Não tenhas nada na tua mão
Seja um junquilho seja uma carta
Que não provoque a toda a volta
Sorrisos tristes ou escuridão
 
Não tenhas hoje calor nem frio
Roupa estendida numa varanda
Um prato sujo e alguém que grita
Quando em segredo morrem as horas
 
Não abomines anos tão longos
Não faças peito frente ao espelho
Não atravanques o teu destino
Não te atrapalhes não sejas velho
 
Não lembres sempre os dias idos
Não te equivoques no restaurante
Não peças chuva para almoçar
Sê uma enorme sombra na lua.
 
Não faças nada que não te ponha
De novo dentro do tempo inteiro.
 
(MARCO/LA CODOSERA, 2000)

Revista TriploV de Artes, Religiões e Ciências, 5, Abril de 2010

   NICOLAU SAIÃO [FRANCISCO GARÇÃO]
 [
Monforte do Alentejo,1949, Portugal]
Poeta, publicista, actor-declamador e artista plástico.

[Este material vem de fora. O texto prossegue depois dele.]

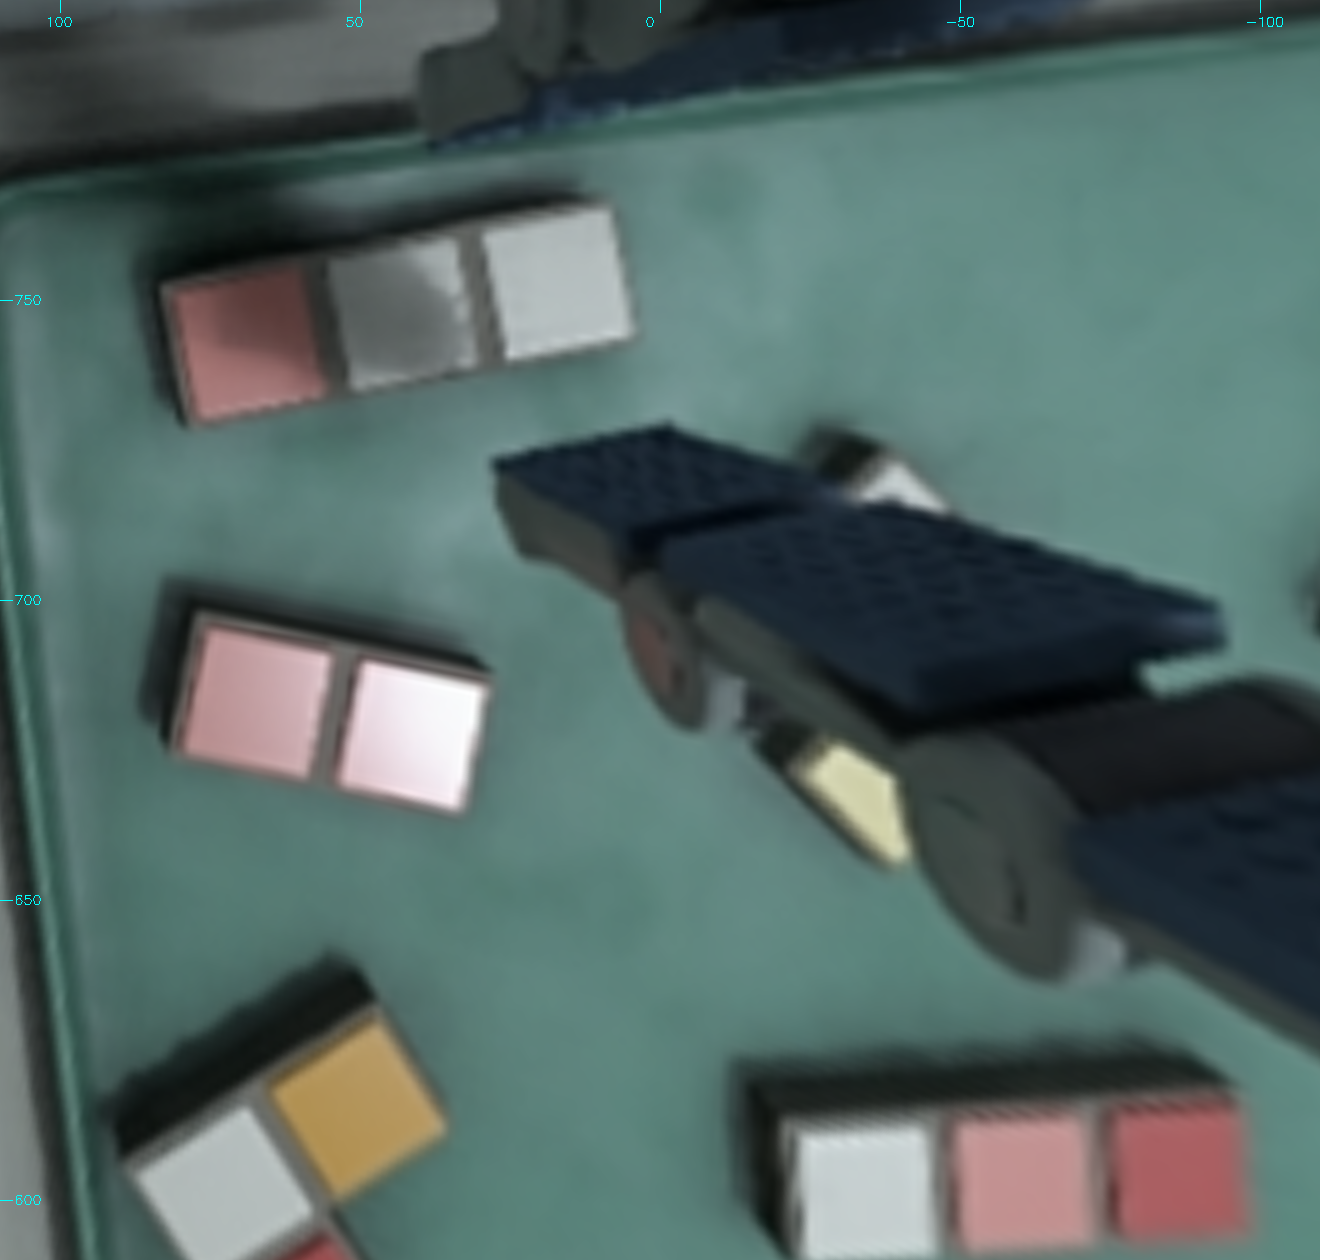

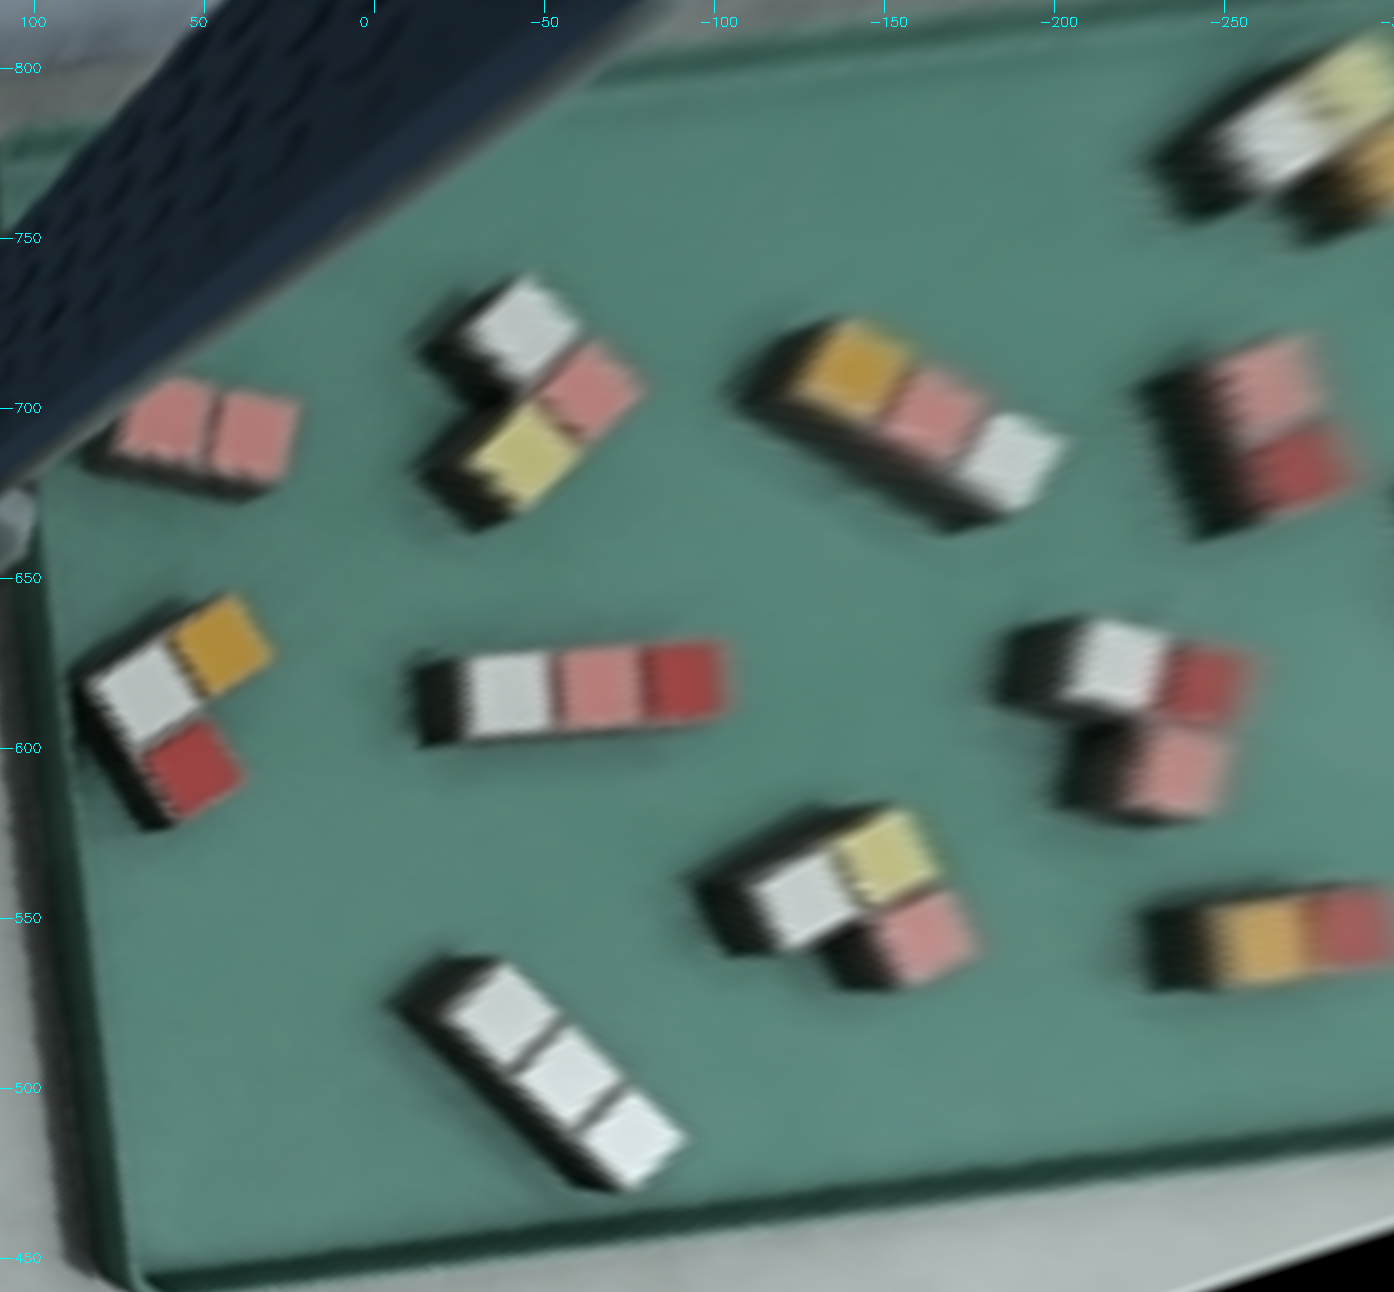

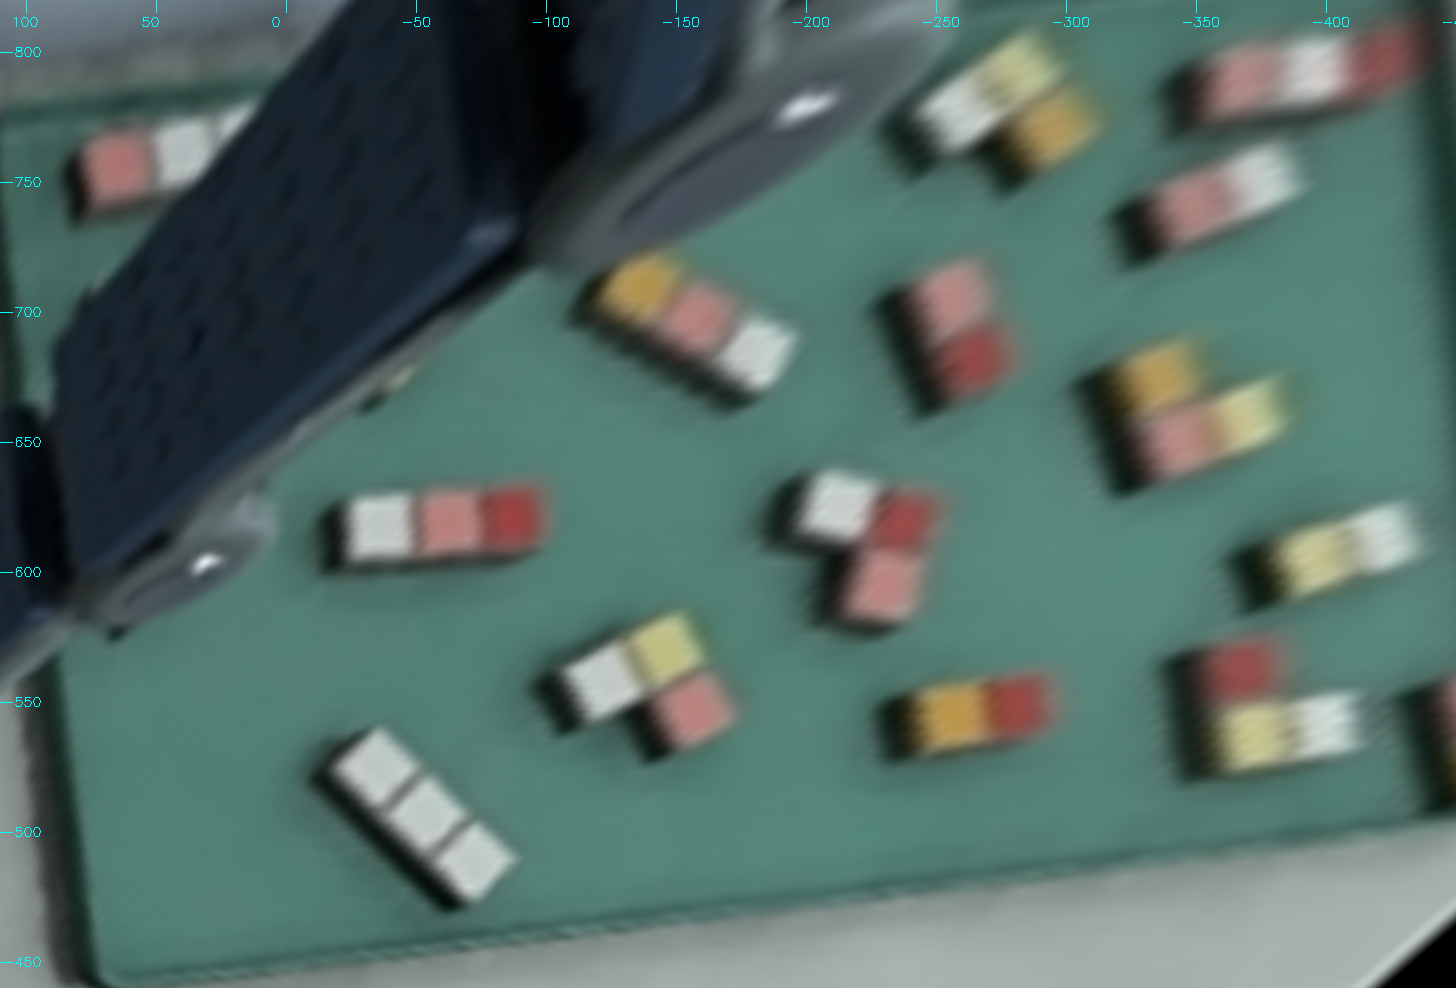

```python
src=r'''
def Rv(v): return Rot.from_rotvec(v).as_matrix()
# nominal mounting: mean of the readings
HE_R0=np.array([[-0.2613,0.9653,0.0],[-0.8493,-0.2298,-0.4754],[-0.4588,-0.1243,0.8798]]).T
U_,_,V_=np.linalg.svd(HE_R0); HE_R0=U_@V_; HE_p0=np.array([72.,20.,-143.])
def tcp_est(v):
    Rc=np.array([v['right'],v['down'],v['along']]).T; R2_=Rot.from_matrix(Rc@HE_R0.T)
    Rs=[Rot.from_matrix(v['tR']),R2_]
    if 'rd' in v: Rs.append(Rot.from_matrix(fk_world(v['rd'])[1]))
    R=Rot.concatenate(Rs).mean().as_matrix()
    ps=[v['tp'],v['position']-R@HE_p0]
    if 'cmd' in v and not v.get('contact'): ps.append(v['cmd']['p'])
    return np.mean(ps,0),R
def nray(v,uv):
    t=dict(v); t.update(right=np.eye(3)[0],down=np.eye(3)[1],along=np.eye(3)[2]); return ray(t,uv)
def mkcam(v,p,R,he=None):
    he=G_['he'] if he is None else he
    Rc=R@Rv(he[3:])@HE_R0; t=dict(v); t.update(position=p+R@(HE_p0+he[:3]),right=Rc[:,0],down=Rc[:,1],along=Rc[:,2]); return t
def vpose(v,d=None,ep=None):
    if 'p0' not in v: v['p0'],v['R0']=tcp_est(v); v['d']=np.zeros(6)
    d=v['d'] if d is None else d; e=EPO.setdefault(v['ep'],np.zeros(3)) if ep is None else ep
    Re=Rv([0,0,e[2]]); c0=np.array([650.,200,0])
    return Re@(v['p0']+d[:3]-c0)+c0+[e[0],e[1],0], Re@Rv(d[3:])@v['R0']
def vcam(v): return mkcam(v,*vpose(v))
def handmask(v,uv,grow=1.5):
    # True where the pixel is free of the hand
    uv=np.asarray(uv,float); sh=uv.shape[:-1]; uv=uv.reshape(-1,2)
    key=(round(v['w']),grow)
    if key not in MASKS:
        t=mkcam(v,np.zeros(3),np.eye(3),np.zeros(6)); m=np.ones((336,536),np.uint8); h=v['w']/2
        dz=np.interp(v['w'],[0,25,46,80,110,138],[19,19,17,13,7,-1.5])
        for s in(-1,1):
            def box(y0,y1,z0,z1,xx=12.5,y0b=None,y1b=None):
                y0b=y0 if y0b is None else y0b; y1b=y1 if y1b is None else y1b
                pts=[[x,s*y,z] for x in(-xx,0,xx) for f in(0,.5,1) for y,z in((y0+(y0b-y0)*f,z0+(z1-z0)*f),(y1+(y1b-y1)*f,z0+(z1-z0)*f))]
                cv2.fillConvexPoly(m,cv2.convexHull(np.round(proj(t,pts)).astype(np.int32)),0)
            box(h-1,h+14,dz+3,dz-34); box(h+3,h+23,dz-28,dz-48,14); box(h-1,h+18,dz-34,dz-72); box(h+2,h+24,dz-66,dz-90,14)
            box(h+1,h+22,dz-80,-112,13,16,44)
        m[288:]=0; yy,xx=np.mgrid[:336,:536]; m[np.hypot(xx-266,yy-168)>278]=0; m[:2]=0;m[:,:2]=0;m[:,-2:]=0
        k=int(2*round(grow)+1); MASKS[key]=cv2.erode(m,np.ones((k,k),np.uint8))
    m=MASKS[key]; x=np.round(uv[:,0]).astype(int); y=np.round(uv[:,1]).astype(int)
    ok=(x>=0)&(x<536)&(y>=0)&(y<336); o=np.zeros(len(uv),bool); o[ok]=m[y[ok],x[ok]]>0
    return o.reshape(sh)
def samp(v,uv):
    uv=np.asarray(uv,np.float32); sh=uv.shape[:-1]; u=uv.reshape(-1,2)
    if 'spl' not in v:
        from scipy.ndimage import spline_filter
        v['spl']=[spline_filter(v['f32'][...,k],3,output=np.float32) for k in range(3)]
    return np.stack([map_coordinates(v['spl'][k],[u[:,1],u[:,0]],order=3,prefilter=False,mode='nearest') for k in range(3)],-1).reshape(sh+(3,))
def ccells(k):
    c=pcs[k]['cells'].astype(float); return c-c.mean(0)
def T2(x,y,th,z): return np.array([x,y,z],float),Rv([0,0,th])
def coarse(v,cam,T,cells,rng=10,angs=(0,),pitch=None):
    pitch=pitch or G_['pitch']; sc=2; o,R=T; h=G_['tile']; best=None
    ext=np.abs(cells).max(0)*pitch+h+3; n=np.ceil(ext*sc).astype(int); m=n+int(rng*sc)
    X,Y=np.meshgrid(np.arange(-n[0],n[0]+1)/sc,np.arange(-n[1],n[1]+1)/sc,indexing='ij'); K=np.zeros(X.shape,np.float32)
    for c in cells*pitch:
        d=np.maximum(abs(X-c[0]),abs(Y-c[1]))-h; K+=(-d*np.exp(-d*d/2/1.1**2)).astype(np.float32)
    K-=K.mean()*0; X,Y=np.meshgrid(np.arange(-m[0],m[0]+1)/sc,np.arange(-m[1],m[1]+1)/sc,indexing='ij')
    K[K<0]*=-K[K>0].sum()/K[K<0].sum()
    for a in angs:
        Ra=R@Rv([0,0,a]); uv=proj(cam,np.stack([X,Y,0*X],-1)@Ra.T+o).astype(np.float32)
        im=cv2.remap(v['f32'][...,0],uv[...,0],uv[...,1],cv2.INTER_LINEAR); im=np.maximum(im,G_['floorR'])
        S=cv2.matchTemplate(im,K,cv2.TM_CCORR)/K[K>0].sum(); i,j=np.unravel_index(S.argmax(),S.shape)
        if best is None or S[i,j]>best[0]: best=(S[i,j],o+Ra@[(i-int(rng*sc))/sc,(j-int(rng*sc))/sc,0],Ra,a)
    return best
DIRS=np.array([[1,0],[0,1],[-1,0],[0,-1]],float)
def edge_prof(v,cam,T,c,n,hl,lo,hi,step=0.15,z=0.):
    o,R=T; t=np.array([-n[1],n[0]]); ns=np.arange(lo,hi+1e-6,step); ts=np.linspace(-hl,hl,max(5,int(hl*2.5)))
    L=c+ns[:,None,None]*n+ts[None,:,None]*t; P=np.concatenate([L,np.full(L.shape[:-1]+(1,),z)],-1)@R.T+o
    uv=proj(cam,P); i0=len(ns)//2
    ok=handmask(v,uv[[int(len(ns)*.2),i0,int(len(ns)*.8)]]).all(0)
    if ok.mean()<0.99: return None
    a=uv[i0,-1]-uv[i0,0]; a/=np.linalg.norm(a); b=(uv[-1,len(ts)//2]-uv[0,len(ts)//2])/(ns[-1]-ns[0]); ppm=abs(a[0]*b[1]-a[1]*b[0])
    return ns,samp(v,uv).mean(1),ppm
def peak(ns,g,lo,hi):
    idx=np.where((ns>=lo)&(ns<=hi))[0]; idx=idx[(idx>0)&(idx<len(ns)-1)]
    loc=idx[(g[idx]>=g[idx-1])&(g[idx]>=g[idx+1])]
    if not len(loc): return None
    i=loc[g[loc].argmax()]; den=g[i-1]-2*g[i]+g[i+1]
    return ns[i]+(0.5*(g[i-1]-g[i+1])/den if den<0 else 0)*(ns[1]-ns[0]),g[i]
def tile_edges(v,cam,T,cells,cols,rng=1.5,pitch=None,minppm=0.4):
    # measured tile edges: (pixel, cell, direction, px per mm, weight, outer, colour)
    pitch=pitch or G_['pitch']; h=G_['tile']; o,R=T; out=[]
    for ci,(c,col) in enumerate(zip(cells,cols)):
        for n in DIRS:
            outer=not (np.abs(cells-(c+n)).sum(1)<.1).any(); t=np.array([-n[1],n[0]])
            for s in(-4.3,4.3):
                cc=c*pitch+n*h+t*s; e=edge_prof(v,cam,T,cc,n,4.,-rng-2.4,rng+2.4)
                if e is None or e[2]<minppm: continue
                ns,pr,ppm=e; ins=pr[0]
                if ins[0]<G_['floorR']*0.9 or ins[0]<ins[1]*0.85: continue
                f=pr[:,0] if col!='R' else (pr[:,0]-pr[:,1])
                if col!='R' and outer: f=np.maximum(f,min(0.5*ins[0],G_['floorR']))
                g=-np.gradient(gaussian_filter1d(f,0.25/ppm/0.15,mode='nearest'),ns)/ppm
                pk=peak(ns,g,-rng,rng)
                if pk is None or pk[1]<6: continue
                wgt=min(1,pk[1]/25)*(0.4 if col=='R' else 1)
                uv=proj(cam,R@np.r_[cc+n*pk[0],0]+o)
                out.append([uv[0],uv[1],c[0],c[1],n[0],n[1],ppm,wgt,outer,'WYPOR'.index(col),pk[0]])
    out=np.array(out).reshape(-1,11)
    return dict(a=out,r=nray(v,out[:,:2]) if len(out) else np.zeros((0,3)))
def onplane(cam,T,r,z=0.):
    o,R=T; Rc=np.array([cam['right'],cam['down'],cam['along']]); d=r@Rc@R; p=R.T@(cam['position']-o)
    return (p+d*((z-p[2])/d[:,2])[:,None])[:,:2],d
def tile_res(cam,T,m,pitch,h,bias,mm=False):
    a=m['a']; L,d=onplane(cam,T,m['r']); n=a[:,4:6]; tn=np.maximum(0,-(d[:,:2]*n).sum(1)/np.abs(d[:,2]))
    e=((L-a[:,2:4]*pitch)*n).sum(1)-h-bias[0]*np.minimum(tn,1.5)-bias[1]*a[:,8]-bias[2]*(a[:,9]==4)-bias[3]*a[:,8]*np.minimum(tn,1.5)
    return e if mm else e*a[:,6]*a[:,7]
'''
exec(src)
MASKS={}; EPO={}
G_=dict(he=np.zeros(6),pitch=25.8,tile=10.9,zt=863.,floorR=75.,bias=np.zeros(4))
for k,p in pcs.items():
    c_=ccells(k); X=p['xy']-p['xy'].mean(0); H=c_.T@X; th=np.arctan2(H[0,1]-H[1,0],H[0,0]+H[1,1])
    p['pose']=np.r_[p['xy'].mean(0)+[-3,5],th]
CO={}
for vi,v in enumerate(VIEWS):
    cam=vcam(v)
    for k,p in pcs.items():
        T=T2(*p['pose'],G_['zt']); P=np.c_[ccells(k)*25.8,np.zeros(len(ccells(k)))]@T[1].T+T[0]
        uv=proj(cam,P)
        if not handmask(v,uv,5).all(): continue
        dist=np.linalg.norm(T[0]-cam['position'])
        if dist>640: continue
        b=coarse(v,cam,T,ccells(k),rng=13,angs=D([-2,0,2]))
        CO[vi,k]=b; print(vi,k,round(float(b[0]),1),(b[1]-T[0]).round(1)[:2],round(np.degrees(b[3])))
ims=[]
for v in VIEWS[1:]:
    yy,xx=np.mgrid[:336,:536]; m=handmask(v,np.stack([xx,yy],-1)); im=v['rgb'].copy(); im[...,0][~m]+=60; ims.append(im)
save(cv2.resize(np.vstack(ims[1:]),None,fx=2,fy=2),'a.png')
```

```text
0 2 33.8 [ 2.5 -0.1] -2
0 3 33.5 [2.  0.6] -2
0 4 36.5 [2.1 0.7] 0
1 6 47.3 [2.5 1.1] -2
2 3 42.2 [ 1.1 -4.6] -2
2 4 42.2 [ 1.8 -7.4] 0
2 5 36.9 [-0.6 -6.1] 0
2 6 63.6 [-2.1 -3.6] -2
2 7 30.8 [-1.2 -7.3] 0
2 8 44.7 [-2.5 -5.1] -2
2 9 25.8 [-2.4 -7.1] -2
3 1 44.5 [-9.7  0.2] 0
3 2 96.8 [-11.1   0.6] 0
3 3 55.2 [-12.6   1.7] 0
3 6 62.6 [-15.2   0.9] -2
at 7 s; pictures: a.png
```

Efectuou palestras e participou em mostras de Mail Art e exposições em diversos países. Livros: “Os objectos inquietantes”, “Flauta de Pan”, “Os olhares perdidos”, “Passagem de nível”, “O armário de Midas”, “Escrita e o seu contrário” (a publicar). Tem colaboração dispersa por jornais e revistas nacionais e estrangeiros (Brasil, França, E.U.A. Argentina, Cabo Verde...).